По правую сторону от нашего дома жил тоже Иван, агрессивный алкоголик. Фамилия его у меня вылетела из головы, хотя с его сыном, тоже Вовкой, я тоже очень дружил. Этот Вовка был помладше меня на год, а отец его однажды по пьянке проломил голову кетменём своему тёзке Калитке, за что и отсидел очередные три года. Моего папу он, правда, побаивался, потому, что тот однажды пообещал соседу набить морду, если тот будет громко материться. И я знал, что это не просто угроза – мой папа в институте боксом занимался.
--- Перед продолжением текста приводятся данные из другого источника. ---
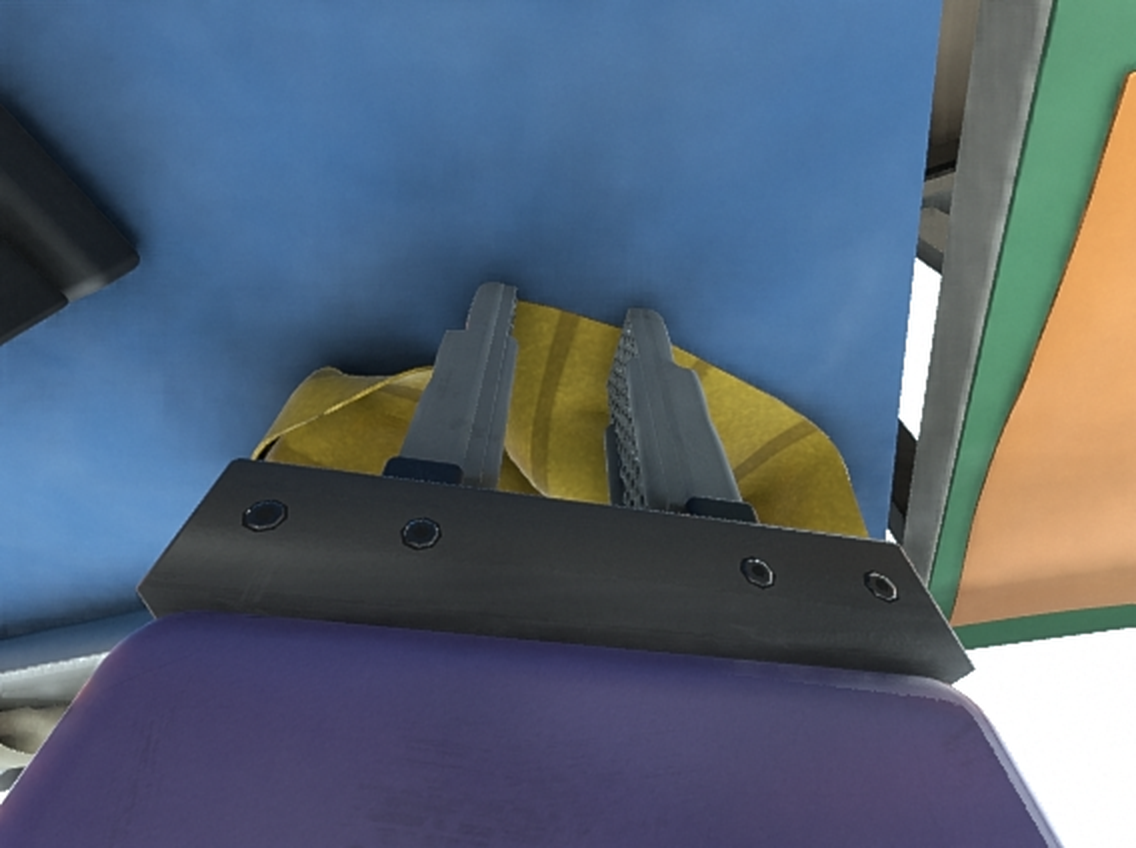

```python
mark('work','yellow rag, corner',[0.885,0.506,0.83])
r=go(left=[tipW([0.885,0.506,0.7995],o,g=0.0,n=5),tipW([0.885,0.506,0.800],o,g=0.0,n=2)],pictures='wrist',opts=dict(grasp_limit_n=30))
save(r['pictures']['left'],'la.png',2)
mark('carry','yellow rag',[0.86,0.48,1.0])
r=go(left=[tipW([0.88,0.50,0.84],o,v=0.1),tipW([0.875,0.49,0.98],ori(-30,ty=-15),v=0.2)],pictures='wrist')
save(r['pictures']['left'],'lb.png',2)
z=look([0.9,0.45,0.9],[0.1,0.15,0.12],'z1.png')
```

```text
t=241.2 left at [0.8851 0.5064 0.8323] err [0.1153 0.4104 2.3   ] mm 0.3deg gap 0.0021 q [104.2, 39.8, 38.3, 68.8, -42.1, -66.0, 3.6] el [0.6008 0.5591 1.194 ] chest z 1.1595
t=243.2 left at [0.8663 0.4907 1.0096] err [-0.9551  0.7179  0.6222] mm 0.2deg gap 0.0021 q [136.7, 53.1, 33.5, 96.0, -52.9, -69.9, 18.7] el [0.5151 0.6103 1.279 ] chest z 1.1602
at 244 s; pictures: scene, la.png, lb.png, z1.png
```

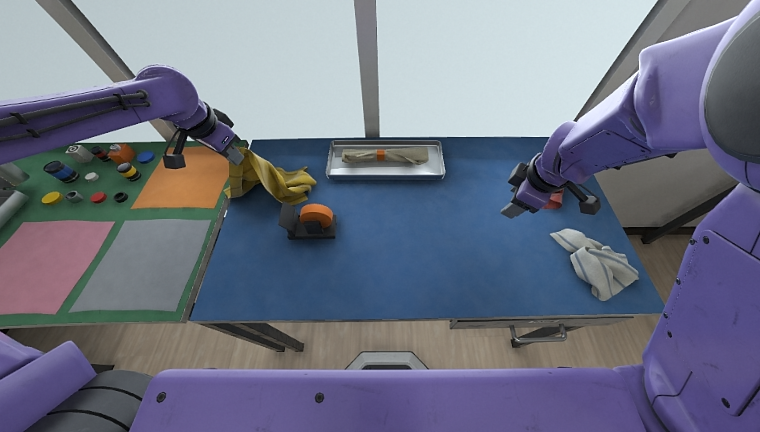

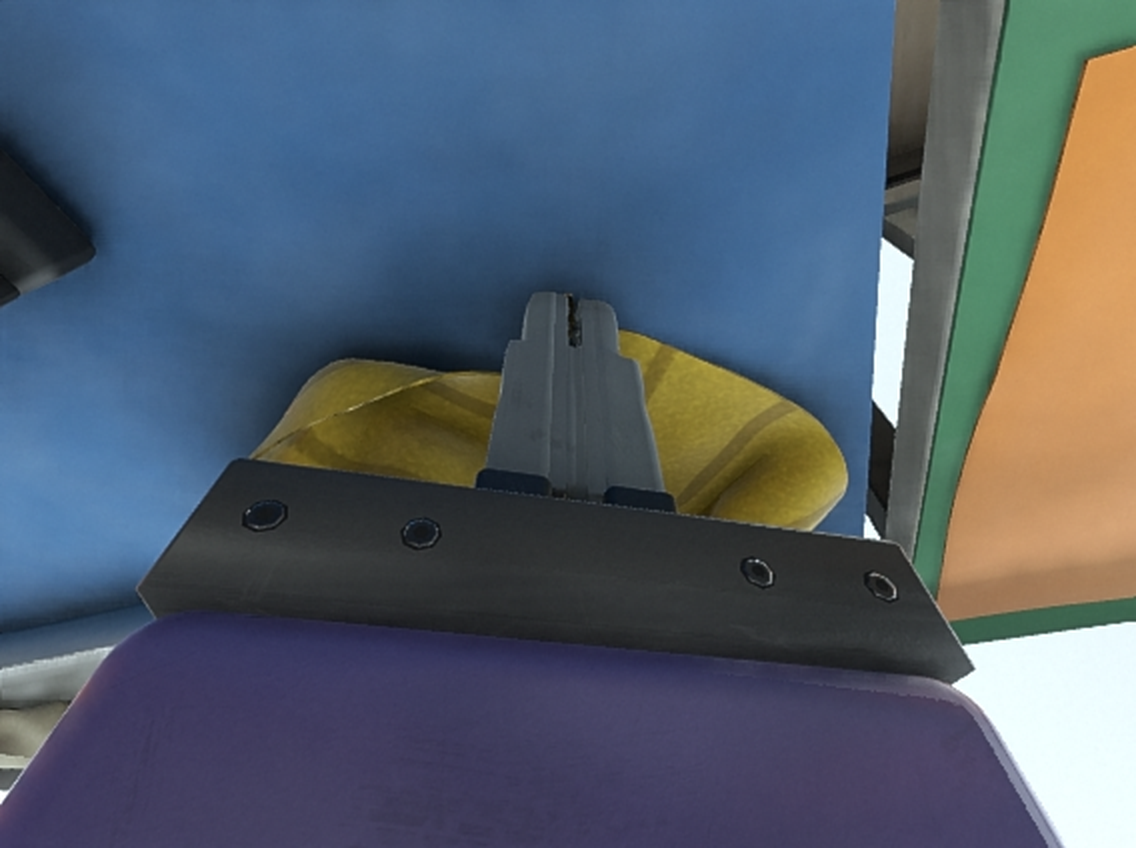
Однажды я даже видел, как мой папа отделал собутыльника дяди Рашида, когда тот решил, что в пьянке наступил тот момент, когда пора Рашида побить.

И сосед Иван – пьяный-пьяный, а понимает – потише стал себя вести, а со мной вообще беседовал обстоятельно и уважительно. Этот профессиональный сиделец, кстати, умер у меня на руках. Мы давно уже не жили в Химпосёлке, я уже взрослый был, классе в девятом. Мы пришли на свадьбу Рамиля, младшего брата моей мамы. И неприглашённый на праздник Иван что-то митинговал там у себя и посылал через сетчатый забор проклятую татарву по разным адресам. Ну, ему поднесли стаканца, чтобы он тамаду не заглушал. И Иван утихомирился. Через некоторое время чувствуют гости – не хватает чего-то. Слишком надолго что-то сосед утихомирился. Поискали глазами за забором – а он лежит на земле, строгий такой и печальный. Как будто что-то важное ему не дали договорить. Мы с моим другом Валерой, тоже школьником, побежали в соседский двор сделать ему искусственное дыхание. Ну, мы тяпнувши были тайком, поэтому не сразу поняли, что в искусственном дыхании сосед уже не нуждается.

Слева от нашего дома жила татарская семья. Но там моих ровесников не было. Их сын Равиль был ровесником моему дяде Рамилю, младшему брату моей мамы. Они и в армию ушли одновременно и вернулись одновременно. Они хоть и старше меня были лет на четырнадцать, я к ним обращался на «ты» и чувствовал себя в их компании равным. Ах, какие они красавцы были в военной форме! Потом они сняли её, купили себе по дорогущему и моднющему плащу «болонья» и расхаживали по Химпосёлку, расхаживали, поражая девушек своим ослепительным великолепием!

Я не вру, говоря, что эти плащи были дорогущие и моднющие. Они по тридцать рублей тогда стоили, и тогдашняя молодёжь просто с ума сходила по этим плащам. Человек, не имевший такого плаща, мало мог рассчитывать на уважение сверстников и внимание девушек. Помните, как лирический герой В. Высоцкого оправдывал своих друзей, не имевших такого плаща: «Мои друзья хоть не в болонии, зато не тащат из семьи…».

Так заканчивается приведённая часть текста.